Fixed rates on home loans soared to the highest level since October. But some market indicators point to a decline in the next report.
In Freddie Mac’s Primary Mortgage Market Survey for the week ended June 11, thirty-year fixed rates averaged 4.04 percent.
Thirty-year fixed mortgage rates haven’t been this high since the week ended Oct. 9, 2014, when the average came in at 4.12 percent.
The latest 30 year was 17 basis points worse than in the previous survey but 16 BPS better than in the same week last year.
Freddie Mac Deputy Chief Economist Len
Kiefer said mortgage rates followed Treasury yields higher on a solid employment report.
“Markets are responding to strong employment data,” Kiefer said in the report. “In May, the U.S. economy added 280,000 jobs.
“Moreover, job openings surged to 5.4 million in April, up over 20 percent from a year ago.”
Joe Farr, a director at MBSQuoteline, noted that rates have risen since Freddie conducted this week’s survey.
But Treasury market data analyzed by Mortgage Daily indicates that fixed mortgages rates could be in the range of five BPS lower in Freddie’s next survey.
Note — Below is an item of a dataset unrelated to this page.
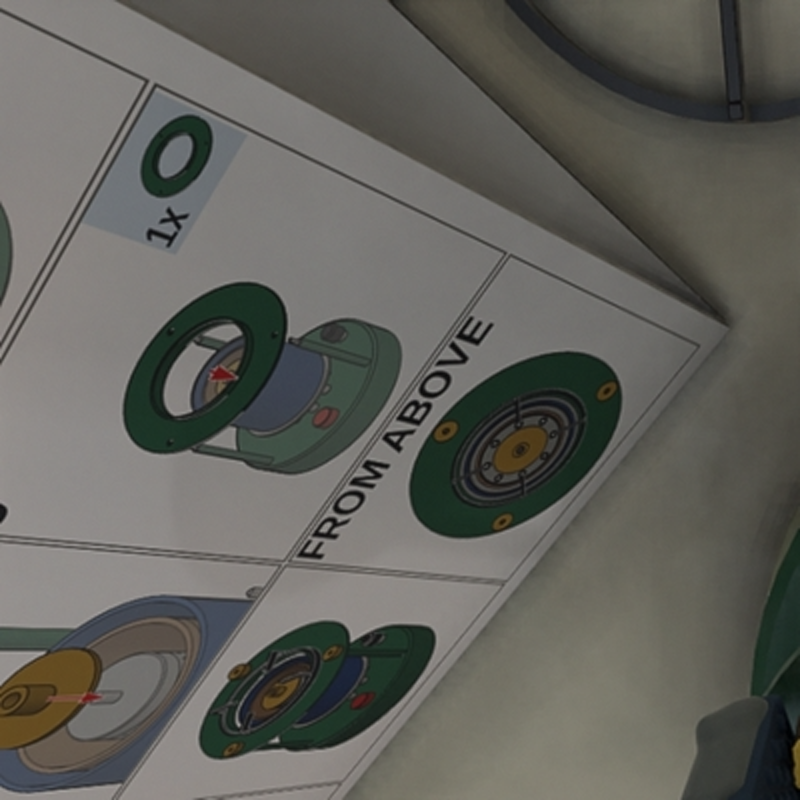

However, most of the panelists surveyed by Bankrate.com for the week June 11 to June 17 predicted that rates will rise by at least three BPS over the next week. A fifth forecasted no change, and none expected a decline.
On jumbo mortgages,
30-year fixed rates averaged 15 BPS more than on conforming loans, according to the U.S. Mortgage Market Index report from Mortgage Daily and Loan Sifter. The jumbo-conforming spread thinned from 18 BPS one week prior.
Fifteen-year fixed rates averaged 3.25 percent in Freddie’s most-recent survey, 17 BPS higher than in the week ended June 4. With 15-year rates moving in tandem with 30-year rates, the spread between short- and long-term fixed rates was unchanged from a week earlier at 79 BPS.
Freddie reported average five-year, Treasury-indexed, hybrid, adjustable-rate mortgages at 3.01 percent, up five BPS from seven days earlier.
Unlike the other mortgage products tracked by Freddie, the one-year Treasury-indexed ARM was down six BPS from the previous report to 2.53 percent. One-year ARMs averaged 2.40 percent in the week ended June 12, 2014.
As of the close of business Thursday, the yield on the one-year Treasury note was 0.28 percent, a basis point less than seven days earlier, according to Treasury Department data.
The six-month London Interbank Offered Rate — or LIBOR — was 0.44 percent as of Wednesday,
rising from 0.42 percent one week prior, according to Bankrate.com.
ARM share was 9.1 percent in the most-recent Mortgage Market Index report.